Baratas ciborgues são treinadas para socorrer vítimas de desastres | G1
Batizados de "paraborgs", os insetos foram criados por pesquisadores da Universidade de Queensland e da Universidade de Nova Gales do Sul. Elas carregam mochilas com dispositivos de injeção em miniatura e câmeras, e a ideia é que possam prestar assistência médica básica a vítimas de terremotos e desabamentos antes da chegada das equipes de resgate.
Barata ciborgue equipada para resgate — Foto: UNIVERSITY OF QUEENSLAND
Como funciona o corpo ciborgue
A base do projeto é a barata-gigante-escavadora do norte de Queensland, considerada a espécie de barata mais pesada do mundo. É nela que os pesquisadores instalam as mochilas com os cilindros de seringa e as câmeras que vão monitorar o ambiente.
Para transformar o inseto em um "ciborgue" controlável, a equipe implanta um eletrodo em seu sistema nervoso.
"Uma vez implantado o eletrodo no inseto, podemos aplicar um pequeno sinal elétrico para ativar ou estimular o sistema nervoso, de modo que ele possa responder ao nosso comando, explicaThang Vo-Doan, engenheiro de biorrobótica da Universidade de Queensland.
Na prática, esse sinal elétrico permite que os pesquisadores guiem os movimentos da barata à distância, direcionando-a para pontos específicos de um ambiente destruído.
Por que baratas e não robôs
A escolha por insetos reais, e não por robôs, tem uma explicação direta: nenhuma máquina desenvolvida até agora conseguiu reproduzir a combinação de agilidade, resistência e baixo consumo de energia das baratas.
Vo-Doan destaca que a estrutura natural do inseto é o que o torna útil em cenários de desastre.
"Eles conseguem andar e correr em terrenos complexos, escalar paredes ou ficar de cabeça para baixo. Isso é extremamente útil em cenários de busca e resgate em ambientes não estruturados. Por isso, acredito que, devido à sua estrutura e capacidade naturais, eles seriam adequados para certos cenários de resgate, e também por causa de sua flexibilidade, agilidade e alta adaptabilidade", explicas Von-Doan.
Essa mobilidade é justamente o que falta às máquinas em espaços estreitos, cheios de escombros e com obstáculos irregulares, situação típica após o colapso de uma estrutura.
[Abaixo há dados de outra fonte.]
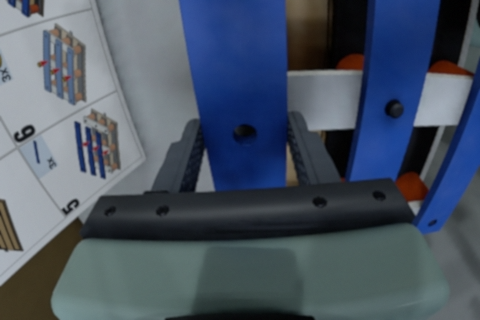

O estudo que descreve o projeto aponta que ainda são necessários mais testes antes que os paraborgs possam ser usados em operações reais. Entre os pontos que a equipe lista como desafios estão a locomoção em terrenos complexos, a perda de sinal de comunicação dentro de estruturas colapsadas e a segurança do próprio mecanismo de injeção, que precisa funcionar de forma confiável sem ferir a vítima.
Esses obstáculos técnicos ainda separam a tecnologia do momento em que ela poderia, de fato, ser incorporada a operações de busca e resgate.